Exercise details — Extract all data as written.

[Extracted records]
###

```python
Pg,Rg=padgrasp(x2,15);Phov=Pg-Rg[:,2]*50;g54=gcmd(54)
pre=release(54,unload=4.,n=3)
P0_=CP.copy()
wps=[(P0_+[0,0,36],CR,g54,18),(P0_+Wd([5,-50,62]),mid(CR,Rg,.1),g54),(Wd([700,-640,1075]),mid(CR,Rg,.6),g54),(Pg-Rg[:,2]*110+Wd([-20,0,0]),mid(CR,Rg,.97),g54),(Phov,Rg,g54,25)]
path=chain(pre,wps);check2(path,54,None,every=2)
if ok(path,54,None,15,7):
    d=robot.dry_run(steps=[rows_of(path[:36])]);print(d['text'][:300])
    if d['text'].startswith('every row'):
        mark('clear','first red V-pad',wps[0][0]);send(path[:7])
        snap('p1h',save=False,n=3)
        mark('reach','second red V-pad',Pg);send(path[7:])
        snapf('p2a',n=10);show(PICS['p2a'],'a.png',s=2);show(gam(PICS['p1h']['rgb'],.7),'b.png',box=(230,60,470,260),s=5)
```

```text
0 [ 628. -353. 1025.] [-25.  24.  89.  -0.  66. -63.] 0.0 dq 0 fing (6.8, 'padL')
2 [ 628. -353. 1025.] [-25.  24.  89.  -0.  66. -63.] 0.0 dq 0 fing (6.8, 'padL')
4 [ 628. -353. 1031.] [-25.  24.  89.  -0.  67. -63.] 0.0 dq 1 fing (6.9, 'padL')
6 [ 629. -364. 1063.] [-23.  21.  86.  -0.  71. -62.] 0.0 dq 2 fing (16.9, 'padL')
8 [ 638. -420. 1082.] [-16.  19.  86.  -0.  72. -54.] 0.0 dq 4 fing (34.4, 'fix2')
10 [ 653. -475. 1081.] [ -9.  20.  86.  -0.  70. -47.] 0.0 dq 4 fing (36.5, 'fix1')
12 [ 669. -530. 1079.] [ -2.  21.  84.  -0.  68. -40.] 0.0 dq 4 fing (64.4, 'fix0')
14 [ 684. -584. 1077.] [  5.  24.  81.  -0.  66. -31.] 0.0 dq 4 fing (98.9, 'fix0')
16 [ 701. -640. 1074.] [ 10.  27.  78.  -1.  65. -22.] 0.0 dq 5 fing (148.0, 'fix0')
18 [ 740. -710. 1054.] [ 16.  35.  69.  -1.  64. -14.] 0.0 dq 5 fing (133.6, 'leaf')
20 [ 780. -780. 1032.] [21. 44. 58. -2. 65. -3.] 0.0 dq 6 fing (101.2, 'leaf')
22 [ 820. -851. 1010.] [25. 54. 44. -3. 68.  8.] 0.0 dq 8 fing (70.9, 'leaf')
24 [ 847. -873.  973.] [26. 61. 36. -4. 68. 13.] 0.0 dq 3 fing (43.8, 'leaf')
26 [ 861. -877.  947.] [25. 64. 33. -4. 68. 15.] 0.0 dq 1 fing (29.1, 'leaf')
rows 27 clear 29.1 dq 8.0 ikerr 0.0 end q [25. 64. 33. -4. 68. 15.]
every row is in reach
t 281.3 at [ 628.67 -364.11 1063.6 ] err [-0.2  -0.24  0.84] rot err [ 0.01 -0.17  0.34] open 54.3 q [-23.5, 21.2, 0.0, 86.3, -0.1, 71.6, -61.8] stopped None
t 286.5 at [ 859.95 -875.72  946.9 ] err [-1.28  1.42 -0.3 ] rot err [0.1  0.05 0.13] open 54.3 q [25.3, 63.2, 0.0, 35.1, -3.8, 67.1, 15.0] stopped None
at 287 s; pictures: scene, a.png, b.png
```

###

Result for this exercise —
```python
Pg,Rg=padgrasp(x2,15);Phov=Pg-Rg[:,2]*50;g54=gcmd(54)
pre=release(54,unload=4.,n=3)
P0_=CP.copy()
wps=[(P0_+[0,0,36],CR,g54,18),(P0_+Wd([5,-50,62]),mid(CR,Rg,.1),g54),(Wd([700,-640,1075]),mid(CR,Rg,.6),g54),(Pg-Rg[:,2]*110+Wd([-20,0,0]),mid(CR,Rg,.97),g54),(Phov,Rg,g54,25)]
path=chain(pre,wps);check2(path,54,None,every=2)
if ok(path,54,None,15,7):
    d=robot.dry_run(steps=[rows_of(path[:36])]);print(d['text'][:300])
    if d['text'].startswith('every row'):
        mark('clear','first red V-pad',wps[0][0]);send(path[:7])
        snap('p1h',save=False,n=3)
        mark('reach','second red V-pad',Pg);send(path[7:])
        snapf('p2a',n=10);show(PICS['p2a'],'a.png',s=2);show(gam(PICS['p1h']['rgb'],.7),'b.png',box=(230,60,470,260),s=5)
```

```text
0 [ 628. -353. 1025.] [-25.  24.  89.  -0.  66. -63.] 0.0 dq 0 fing (6.8, 'padL')
2 [ 628. -353. 1025.] [-25.  24.  89.  -0.  66. -63.] 0.0 dq 0 fing (6.8, 'padL')
4 [ 628. -353. 1031.] [-25.  24.  89.  -0.  67. -63.] 0.0 dq 1 fing (6.9, 'padL')
6 [ 629. -364. 1063.] [-23.  21.  86.  -0.  71. -62.] 0.0 dq 2 fing (16.9, 'padL')
8 [ 638. -420. 1082.] [-16.  19.  86.  -0.  72. -54.] 0.0 dq 4 fing (34.4, 'fix2')
10 [ 653. -475. 1081.] [ -9.  20.  86.  -0.  70. -47.] 0.0 dq 4 fing (36.5, 'fix1')
12 [ 669. -530. 1079.] [ -2.  21.  84.  -0.  68. -40.] 0.0 dq 4 fing (64.4, 'fix0')
14 [ 684. -584. 1077.] [  5.  24.  81.  -0.  66. -31.] 0.0 dq 4 fing (98.9, 'fix0')
16 [ 701. -640. 1074.] [ 10.  27.  78.  -1.  65. -22.] 0.0 dq 5 fing (148.0, 'fix0')
18 [ 740. -710. 1054.] [ 16.  35.  69.  -1.  64. -14.] 0.0 dq 5 fing (133.6, 'leaf')
20 [ 780. -780. 1032.] [21. 44. 58. -2. 65. -3.] 0.0 dq 6 fing (101.2, 'leaf')
22 [ 820. -851. 1010.] [25. 54. 44. -3. 68.  8.] 0.0 dq 8 fing (70.9, 'leaf')
24 [ 847. -873.  973.] [26. 61. 36. -4. 68. 13.] 0.0 dq 3 fing (43.8, 'leaf')
26 [ 861. -877.  947.] [25. 64. 33. -4. 68. 15.] 0.0 dq 1 fing (29.1, 'leaf')
rows 27 clear 29.1 dq 8.0 ikerr 0.0 end q [25. 64. 33. -4. 68. 15.]
every row is in reach
t 281.3 at [ 628.67 -364.11 1063.6 ] err [-0.2  -0.24  0.84] rot err [ 0.01 -0.17  0.34] open 54.3 q [-23.5, 21.2, 0.0, 86.3, -0.1, 71.6, -61.8] stopped None
t 286.5 at [ 859.95 -875.72  946.9 ] err [-1.28  1.42 -0.3 ] rot err [0.1  0.05 0.13] open 54.3 q [25.3, 63.2, 0.0, 35.1, -3.8, 67.1, 15.0] stopped None
at 287 s; pictures: scene, a.png, b.png
```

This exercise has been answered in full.